Finland’s energy system tells a story of strategic redirection. Twenty years ago the country was nearly 60 per cent net importer of energy, with substantial Russian gas and oil flowing across the eastern border. Today net import dependence is about half what it was, the Russian flows have been replaced, and the electricity system has been built around nuclear, and a tenfold increase in wind generation over the past decade. The country is now a small net exporter of electricity. The underlying institutional culture is the second part of the story: Finland’s National Emergency Supply Agency runs the deepest preparedness apparatus in the region, holding oil stocks well above the EU minimum and coordinating strategic stockpiling across multiple sectors. The Finland–Sweden bilateral preparedness relationship, conducted between NESA and MSB, is the most developed of its kind in the Nordics.
The forward planning challenge is electrification at a pace that strains the system in winter. Industrial electrification, data centres at scale, and the potential for growing hydrogen and power-to-steel production point to 2050 electricity demand at 1.5 to 1.75 times today’s level. The winter of 2025–2026 showed what this means in practice, when an extreme cold-and-low-wind event came close to a real loss-of-load situation in Finland, stabilised through emergency demand reductions and full imports across the interconnectors. Add to this the Gulf of Finland’s status as the most concentrated subsea infrastructure cluster in the region, with Estlink, Balticconnector, and the data backbone all transiting waters now established as a target environment, and Finland sits at the front line of the Nordic energy security agenda.
Key challenges
The Gulf of Finland. Estlink 2, the Balticconnector rupture in October 2023, and the broader pattern of incidents associated with Russia’s shadow fleet highlight the risks to subsea energy infrastructure in the Gulf of Finland. Repair capacity, response times, and the institutional architecture for handling suspected hybrid incidents are all pressure points in the current threat environment.

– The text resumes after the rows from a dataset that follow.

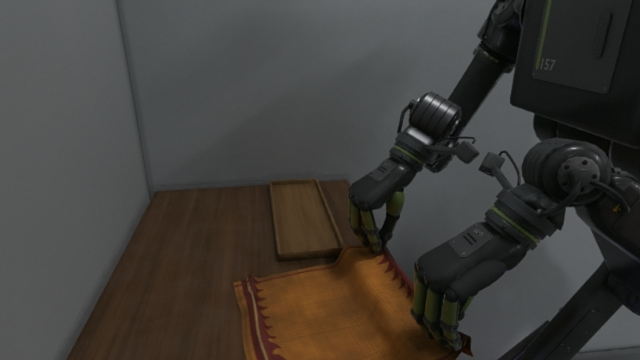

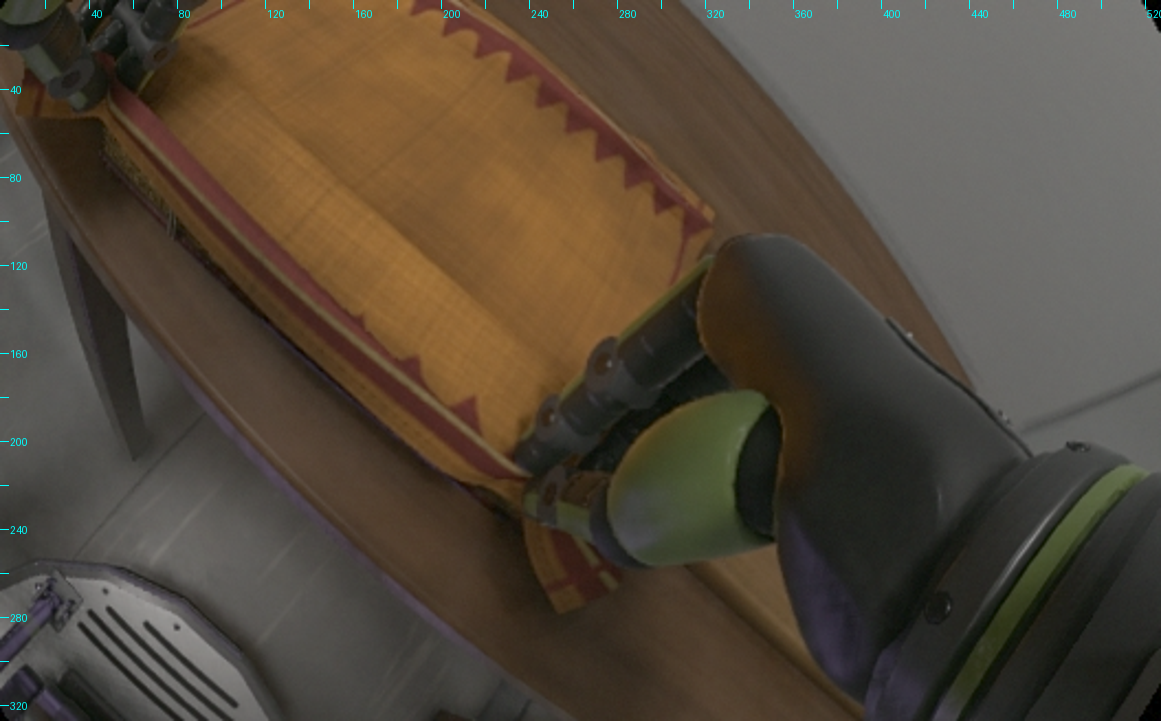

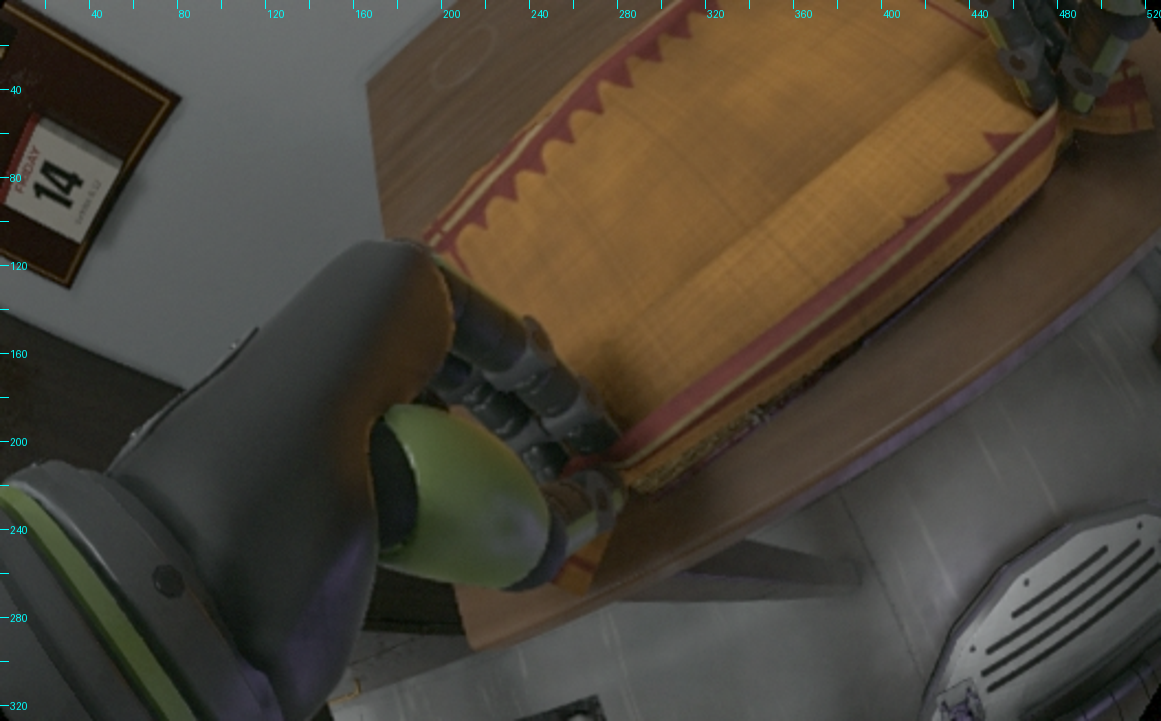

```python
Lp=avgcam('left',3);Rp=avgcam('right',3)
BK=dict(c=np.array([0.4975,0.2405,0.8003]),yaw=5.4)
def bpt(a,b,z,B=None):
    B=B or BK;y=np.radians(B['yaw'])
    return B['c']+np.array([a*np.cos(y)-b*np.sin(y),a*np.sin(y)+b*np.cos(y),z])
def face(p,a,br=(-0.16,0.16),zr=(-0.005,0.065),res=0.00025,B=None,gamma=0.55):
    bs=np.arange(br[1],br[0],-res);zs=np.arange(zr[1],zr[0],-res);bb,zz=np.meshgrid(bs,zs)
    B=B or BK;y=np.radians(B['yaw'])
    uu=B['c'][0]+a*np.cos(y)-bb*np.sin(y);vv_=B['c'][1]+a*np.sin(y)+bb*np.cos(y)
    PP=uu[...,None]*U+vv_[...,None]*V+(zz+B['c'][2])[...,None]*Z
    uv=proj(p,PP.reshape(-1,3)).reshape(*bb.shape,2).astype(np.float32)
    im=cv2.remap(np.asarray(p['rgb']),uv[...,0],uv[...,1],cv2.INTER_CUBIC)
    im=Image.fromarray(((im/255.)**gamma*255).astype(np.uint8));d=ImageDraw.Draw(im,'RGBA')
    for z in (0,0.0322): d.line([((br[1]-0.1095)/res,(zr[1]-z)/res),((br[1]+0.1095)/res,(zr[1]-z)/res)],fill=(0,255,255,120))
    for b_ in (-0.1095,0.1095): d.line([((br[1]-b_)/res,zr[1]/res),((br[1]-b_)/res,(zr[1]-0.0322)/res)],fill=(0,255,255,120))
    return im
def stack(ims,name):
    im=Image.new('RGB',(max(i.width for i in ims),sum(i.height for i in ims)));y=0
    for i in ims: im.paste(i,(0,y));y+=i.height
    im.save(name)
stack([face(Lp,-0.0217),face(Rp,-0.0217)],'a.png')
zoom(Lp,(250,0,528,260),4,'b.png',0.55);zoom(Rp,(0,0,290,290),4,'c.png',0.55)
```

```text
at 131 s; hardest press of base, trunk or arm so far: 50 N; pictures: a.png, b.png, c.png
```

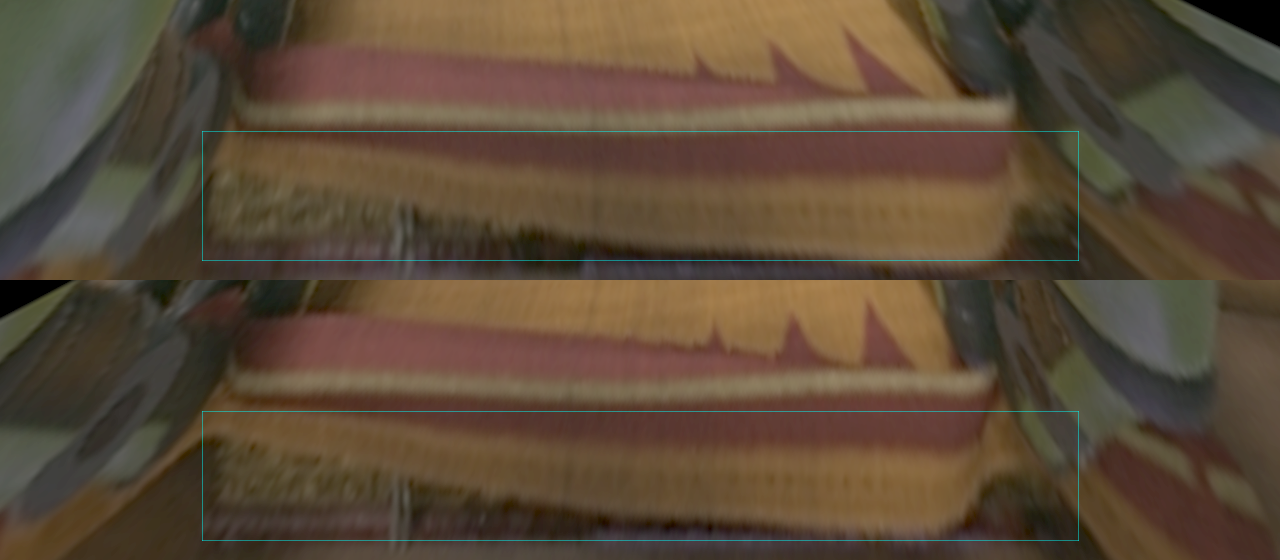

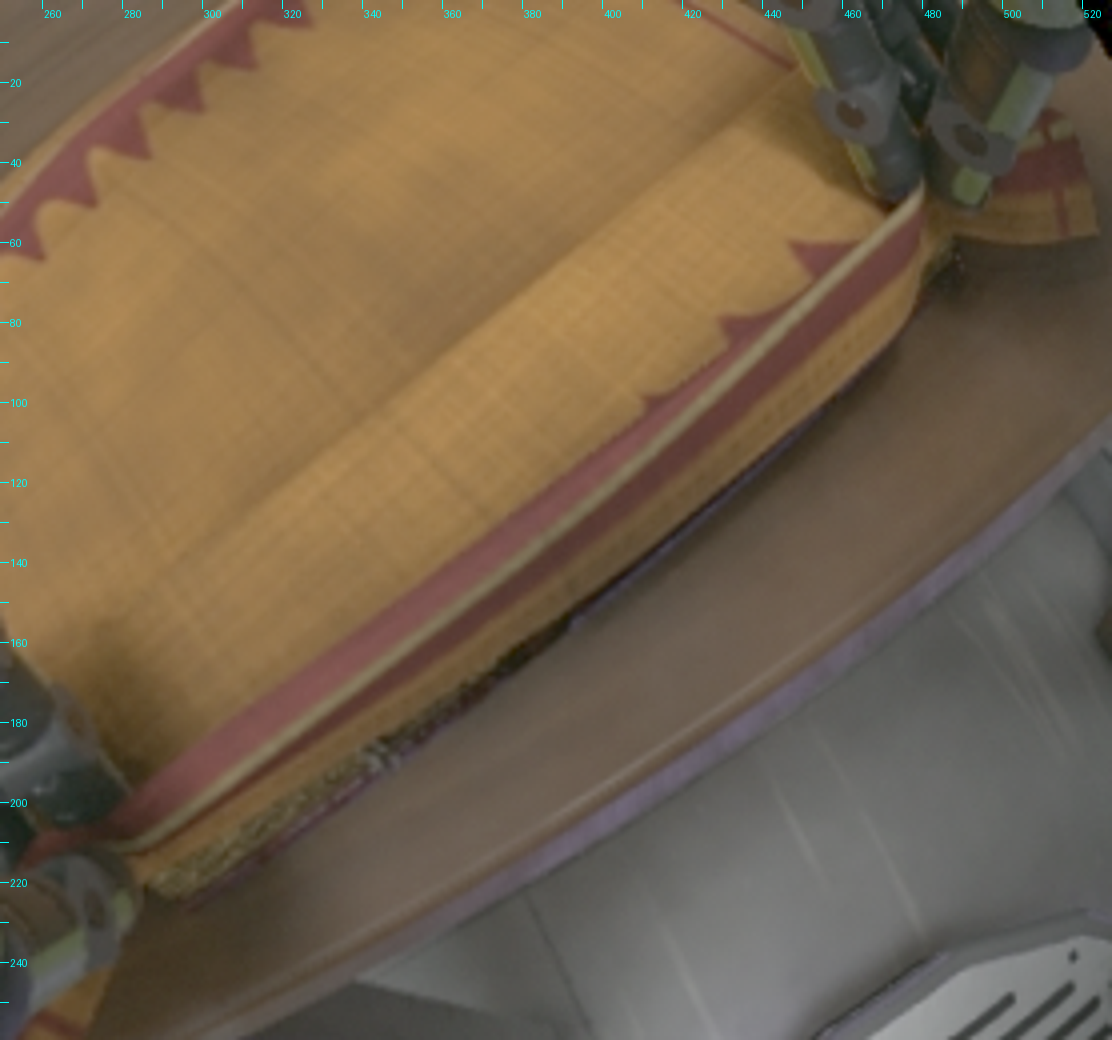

Winter adequacy under electrification. Finland is the EU’s largest electricity consumer per capita (although both Norway and Iceland are larger consumers among the Nordics). The winter peak demand coincides with the lowest wind output, and the demand pipeline for electricity-intensive projects is among the steepest in the region. The single-bidding-zone structure means that no internal price signal differentiates regions, putting the full weight of adequacy management on cross-border flows and on Fingrid’s system-wide planning.
Porvoo as a regional asset. Finland has the highest share of domestic jet fuel production in the Nordics. Porvoo is the single asset that delivers this. Any extended outage at Porvoo would have a regional consequence given the deeper jet fuel import dependence of Denmark, Iceland, and Sweden.